Kann richtig ungemütlich werden auf dem IMOCA, auch wenn gefoilt wird © Andreas Lindlahr Team Malizia

Solch einer permanenten „Bombardierung“ und Überflutung von Wassermassen hätten aber wohl kaum Aufbauten welcher Art auch immer standgehalten. Auf manchen IMOCA wurden konnten selbst Spritzschutz-Überhänge, die den Niedergang und auch den Bereich um den Grinder schützten, vom Wasser abgerissen. 

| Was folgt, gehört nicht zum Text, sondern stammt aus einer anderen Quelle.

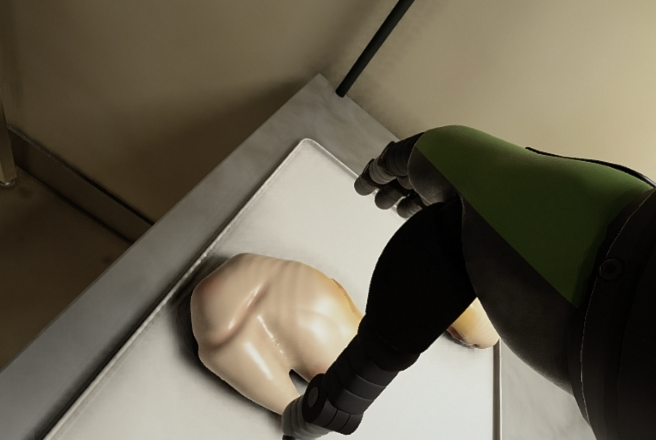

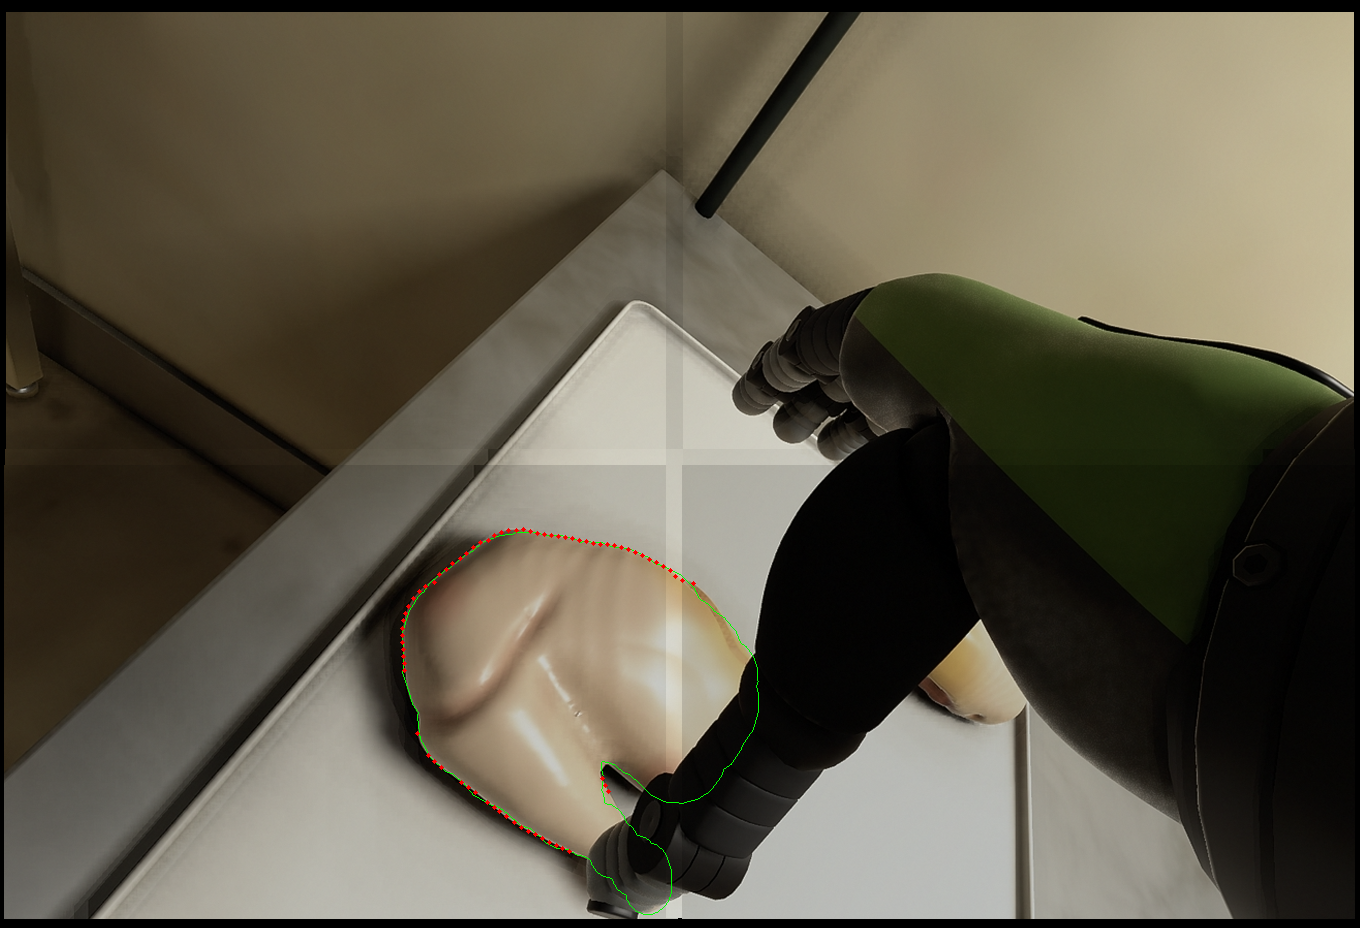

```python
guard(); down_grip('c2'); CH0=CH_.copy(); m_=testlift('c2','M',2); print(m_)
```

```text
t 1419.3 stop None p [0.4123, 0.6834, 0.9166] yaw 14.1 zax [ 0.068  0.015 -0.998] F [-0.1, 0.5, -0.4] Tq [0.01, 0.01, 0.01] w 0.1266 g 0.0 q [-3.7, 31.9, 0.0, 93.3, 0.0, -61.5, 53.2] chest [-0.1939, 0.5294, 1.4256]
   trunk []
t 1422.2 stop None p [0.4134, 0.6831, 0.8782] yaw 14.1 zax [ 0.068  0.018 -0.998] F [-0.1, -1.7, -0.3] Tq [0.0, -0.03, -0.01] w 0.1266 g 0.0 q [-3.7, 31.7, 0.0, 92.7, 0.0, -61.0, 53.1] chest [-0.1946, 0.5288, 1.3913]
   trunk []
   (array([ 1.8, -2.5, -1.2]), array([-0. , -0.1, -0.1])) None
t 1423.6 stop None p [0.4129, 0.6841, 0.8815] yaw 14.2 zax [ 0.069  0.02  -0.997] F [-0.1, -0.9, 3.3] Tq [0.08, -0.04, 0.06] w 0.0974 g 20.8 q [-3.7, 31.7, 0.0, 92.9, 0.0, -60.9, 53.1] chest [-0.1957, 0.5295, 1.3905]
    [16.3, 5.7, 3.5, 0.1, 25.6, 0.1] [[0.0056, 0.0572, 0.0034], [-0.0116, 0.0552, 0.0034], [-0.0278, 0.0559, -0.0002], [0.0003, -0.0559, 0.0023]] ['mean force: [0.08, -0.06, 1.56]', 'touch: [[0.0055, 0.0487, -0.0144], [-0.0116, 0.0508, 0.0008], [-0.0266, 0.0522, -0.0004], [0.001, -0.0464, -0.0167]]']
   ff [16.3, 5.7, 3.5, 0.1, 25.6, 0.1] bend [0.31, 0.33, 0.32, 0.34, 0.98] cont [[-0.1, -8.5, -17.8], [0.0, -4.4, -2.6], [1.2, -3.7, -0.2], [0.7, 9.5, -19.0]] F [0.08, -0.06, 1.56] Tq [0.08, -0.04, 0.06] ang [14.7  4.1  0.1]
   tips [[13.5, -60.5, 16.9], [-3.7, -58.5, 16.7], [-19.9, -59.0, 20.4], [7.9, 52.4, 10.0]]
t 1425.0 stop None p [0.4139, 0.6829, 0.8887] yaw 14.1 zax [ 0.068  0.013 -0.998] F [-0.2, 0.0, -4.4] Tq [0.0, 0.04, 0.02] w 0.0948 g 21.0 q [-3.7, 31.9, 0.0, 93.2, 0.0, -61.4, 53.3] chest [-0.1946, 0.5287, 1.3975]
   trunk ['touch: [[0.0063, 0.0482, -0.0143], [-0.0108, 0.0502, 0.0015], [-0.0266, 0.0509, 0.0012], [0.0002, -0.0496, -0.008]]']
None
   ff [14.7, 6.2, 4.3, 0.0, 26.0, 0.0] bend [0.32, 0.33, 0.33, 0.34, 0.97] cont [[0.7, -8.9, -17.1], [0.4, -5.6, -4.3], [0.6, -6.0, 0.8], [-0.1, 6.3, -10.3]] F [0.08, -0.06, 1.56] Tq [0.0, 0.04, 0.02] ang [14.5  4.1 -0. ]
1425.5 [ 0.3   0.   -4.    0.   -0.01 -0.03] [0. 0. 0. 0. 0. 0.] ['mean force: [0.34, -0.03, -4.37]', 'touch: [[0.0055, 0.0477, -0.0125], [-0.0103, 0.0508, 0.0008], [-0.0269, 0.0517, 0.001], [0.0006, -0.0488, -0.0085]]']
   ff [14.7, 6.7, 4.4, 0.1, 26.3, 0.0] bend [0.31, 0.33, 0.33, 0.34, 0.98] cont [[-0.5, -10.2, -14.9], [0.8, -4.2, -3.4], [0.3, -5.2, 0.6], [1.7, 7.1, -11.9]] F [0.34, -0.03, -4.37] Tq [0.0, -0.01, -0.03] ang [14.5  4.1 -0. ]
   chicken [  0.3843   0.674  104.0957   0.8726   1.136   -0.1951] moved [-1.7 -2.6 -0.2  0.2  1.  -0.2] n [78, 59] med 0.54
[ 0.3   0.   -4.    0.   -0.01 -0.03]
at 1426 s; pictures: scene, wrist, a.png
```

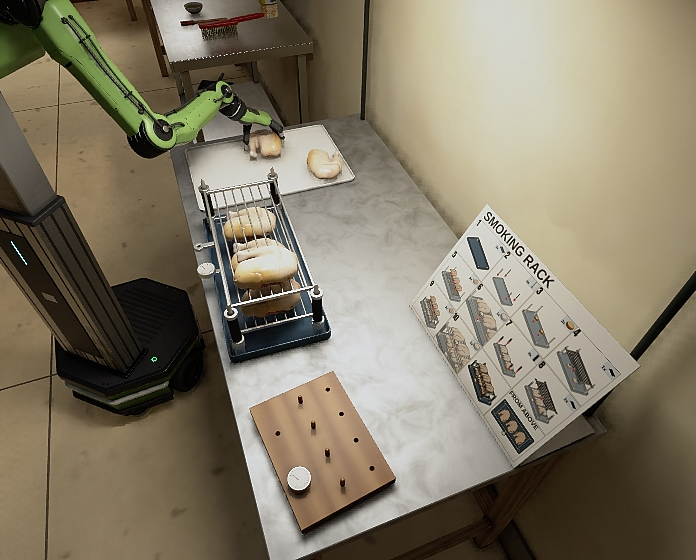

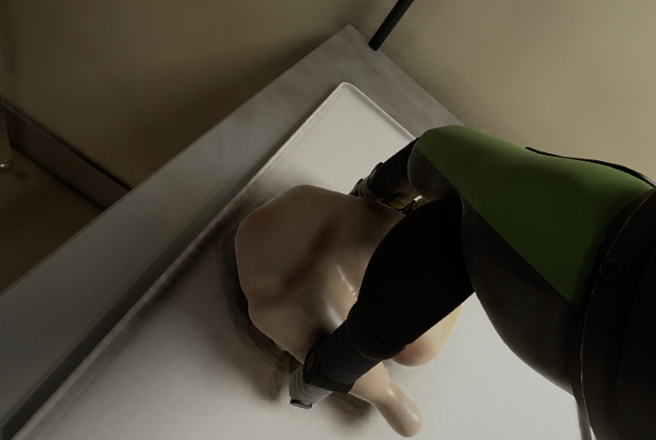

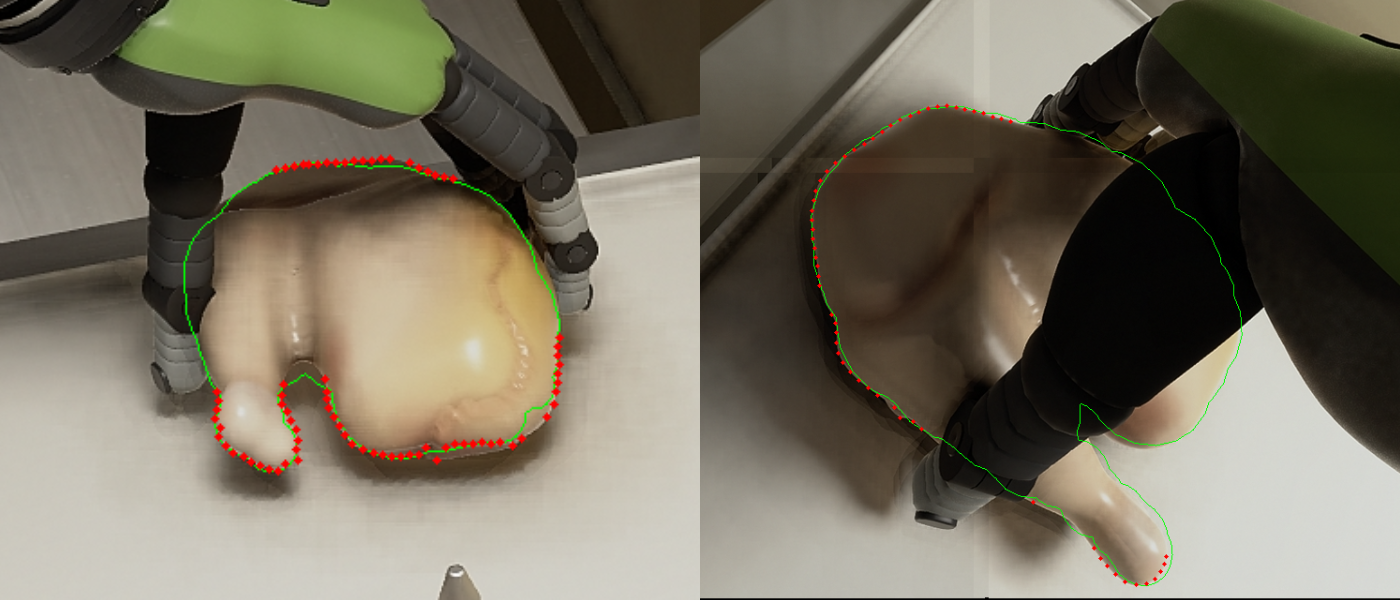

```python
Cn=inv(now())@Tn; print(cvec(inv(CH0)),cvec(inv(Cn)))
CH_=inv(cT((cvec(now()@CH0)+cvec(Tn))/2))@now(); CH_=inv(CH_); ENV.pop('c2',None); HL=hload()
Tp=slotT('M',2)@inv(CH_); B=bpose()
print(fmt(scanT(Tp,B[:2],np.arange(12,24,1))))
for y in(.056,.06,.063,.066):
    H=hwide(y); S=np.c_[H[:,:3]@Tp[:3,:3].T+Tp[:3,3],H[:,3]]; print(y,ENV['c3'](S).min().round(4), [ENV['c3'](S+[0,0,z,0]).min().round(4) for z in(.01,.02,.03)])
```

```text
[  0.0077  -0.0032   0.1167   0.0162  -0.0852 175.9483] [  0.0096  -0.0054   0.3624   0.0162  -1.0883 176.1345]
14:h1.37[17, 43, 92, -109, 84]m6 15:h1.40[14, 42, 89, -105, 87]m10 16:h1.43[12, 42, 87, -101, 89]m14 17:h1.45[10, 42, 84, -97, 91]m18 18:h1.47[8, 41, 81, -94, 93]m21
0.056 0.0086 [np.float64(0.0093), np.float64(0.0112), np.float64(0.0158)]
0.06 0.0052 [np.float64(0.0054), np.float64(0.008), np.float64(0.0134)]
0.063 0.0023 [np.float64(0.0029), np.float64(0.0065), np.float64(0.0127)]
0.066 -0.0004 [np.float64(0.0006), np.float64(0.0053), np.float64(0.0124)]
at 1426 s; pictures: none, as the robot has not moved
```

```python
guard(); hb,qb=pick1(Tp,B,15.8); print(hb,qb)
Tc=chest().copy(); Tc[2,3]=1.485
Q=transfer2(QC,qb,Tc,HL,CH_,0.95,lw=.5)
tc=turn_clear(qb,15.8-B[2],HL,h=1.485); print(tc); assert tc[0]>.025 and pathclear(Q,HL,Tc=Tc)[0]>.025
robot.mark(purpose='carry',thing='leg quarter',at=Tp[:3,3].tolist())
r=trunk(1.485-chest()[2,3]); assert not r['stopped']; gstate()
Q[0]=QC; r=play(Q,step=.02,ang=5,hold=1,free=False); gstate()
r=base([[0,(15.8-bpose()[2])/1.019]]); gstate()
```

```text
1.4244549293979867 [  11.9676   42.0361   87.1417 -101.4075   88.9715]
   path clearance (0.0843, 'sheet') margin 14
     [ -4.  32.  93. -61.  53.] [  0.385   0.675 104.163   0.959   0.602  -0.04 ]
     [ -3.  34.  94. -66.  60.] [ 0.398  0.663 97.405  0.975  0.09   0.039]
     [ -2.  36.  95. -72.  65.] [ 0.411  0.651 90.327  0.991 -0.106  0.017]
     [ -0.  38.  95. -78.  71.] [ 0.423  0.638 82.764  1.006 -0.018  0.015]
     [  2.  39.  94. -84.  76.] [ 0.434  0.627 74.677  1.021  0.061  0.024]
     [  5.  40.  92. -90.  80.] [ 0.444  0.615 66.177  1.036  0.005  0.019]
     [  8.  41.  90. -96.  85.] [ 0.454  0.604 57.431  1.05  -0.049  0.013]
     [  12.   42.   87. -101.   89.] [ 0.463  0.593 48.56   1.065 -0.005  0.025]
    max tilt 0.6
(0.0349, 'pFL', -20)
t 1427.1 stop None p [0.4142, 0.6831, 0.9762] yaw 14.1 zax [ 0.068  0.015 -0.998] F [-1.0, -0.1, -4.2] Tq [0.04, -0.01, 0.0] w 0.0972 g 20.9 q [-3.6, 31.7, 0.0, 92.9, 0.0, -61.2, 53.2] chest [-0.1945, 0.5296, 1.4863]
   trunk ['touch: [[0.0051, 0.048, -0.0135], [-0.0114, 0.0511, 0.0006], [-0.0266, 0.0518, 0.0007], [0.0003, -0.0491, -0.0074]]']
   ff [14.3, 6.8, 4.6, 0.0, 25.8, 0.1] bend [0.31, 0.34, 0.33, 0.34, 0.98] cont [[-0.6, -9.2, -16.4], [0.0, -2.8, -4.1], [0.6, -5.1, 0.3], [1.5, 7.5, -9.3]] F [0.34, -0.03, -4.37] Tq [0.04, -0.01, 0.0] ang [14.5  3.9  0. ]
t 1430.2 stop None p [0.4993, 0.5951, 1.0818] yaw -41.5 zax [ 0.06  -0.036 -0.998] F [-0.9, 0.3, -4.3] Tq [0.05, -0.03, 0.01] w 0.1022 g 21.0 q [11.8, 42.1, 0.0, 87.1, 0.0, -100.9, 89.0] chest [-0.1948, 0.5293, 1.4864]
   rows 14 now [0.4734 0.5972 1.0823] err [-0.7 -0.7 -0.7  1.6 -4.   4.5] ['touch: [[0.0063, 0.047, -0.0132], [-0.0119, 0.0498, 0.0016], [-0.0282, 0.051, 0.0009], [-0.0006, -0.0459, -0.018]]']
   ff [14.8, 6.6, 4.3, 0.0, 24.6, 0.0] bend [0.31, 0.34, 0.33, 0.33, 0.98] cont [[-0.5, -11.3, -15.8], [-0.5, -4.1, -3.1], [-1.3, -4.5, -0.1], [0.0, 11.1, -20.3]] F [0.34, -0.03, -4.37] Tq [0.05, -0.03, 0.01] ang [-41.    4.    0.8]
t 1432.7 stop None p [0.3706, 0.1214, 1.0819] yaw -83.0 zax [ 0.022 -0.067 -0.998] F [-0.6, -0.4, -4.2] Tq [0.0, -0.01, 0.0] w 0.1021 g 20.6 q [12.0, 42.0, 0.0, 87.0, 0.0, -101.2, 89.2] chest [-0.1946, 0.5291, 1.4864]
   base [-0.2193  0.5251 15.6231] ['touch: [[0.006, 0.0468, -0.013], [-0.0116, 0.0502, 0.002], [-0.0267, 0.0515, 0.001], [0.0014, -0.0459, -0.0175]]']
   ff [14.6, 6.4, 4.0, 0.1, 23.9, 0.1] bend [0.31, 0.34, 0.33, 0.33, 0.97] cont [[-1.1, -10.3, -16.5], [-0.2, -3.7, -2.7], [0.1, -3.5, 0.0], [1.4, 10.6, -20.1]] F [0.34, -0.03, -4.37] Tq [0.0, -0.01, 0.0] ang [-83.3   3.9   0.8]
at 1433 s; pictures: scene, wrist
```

Insofern ist die wahre Innovation beim geschlossenen Cockpit der „Hugo Boss“ der technische Kniff, indem das Cockpit tiefer gelegt wurde, damit den Wassermassen beim Ablaufen über dem Cockpitdach keine unnötige Angriffsflächen geboten werden.

(K)eine Frage des Speeds

Wie gut sich geschlossene Cockpits selbst bei Rekord-Rasereien auf hoher See bewähren, zeigen schon seit einiger Zeit die Ultim-Trimarane. So steuert Francois Gabart seinen „Macif“-Trimaran  grundsätzlich im Trockenen. Und Thomas Coville hat auf seinem spektakulären „Sodebo“-Neubau das (geschlossene) Cockpit der besseren Übersicht wegen gleich vor den Mast gesetzt. 

Doch allen Hochgeschwindigkeiten zum Trotz, haben die Trimarane viel weniger mit überkommendem Wassermassen zu kämpfen, als die Monorumpfer. 

Coville auf seinem neuen ultra flachen Cockpit-Dach. © Sodebo

Die wiederum heben sich nun jedoch mit den Foils während mindestens 40 Prozent ihrer Langfahrten über die Wellen und sind somit weniger überkommendem Wasser ausgesetzt.

Dass sich Alex Thomson unter dem Dach seines „neuen Wohnzimmers“, wie er das einmal ausgedrückte, während der kommenden Vendée Globe wohl und vor allem sicher fühlen wird, steht außer Frage. Ebenso ist der Trend zu mehr „Sicherheit und Komfort durch Überdachung“ im Cockpit der IMOCA immer offensichtlicher. So wurde bei den letzten Umbau-Maßnahmen an Bord der „Charal“ neben neuen Foil-Designs zum Schutz des Cockpits längere Überhänge spendiert.  Nach dem Cabriolet (bisherige IMOCA-Designs) und der Limousine (Hugo Boss) nun die Targa-Variante (Charal). Mal sehen, was sich auf Dauer durchsetzen wird.